- Plumpton Location in metropolitan Melbourne
- Interactive map of Plumpton
- Coordinates: 37°41′17″S 144°40′05″E﻿ / ﻿37.68806°S 144.66806°E
- Country: Australia
- State: Victoria
- LGA: City of Melton;
- Location: 30 km (19 mi) from Melbourne; 11 km (6.8 mi) from Melton;

Government
- • State electorates: Kororoit; Sydenham;
- • Federal division: Hawke;

Population
- • Total: 79 (2021 census)
- Postcode: 3335
Suburbs around Plumpton
| Toolern Vale | Diggers Rest | Diggers Rest, Calder Park |
| Melton | Plumpton | Calder Park, Hillside |
| Grangefields | Bonnie Brook, Fraser Rise | Hillside |

= Plumpton, Victoria =

Plumpton is a suburb in Melbourne, Victoria, Australia, 30 km north-west of Melbourne's Central Business District, located within the City of Melton local government area. Plumpton recorded a population of 79 at the 2021 census.

==History==

The land on which Plumpton is located was inhabited by people of the Wathaurong nation, part of the Kulin alliance, for at least 25,000 years before European settlement.

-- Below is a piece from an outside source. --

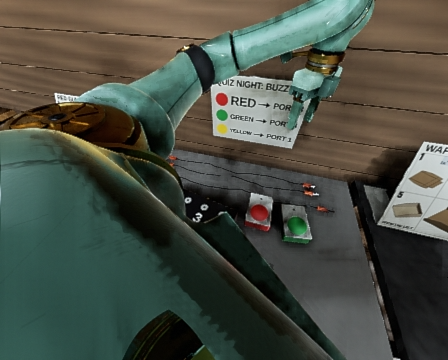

Throughout the 2010s, the Victorian Planning Authority (VPA) and its predecessor agencies worked on documents to prepare the area for development. In February 2018, the Plumpton Precinct Structure Plan and associated supporting documents were approved by the Victorian Minister for Planning.

When fully developed, it is planned to accommodate over 12,000 jobs and support a residential community of around 29,900 people.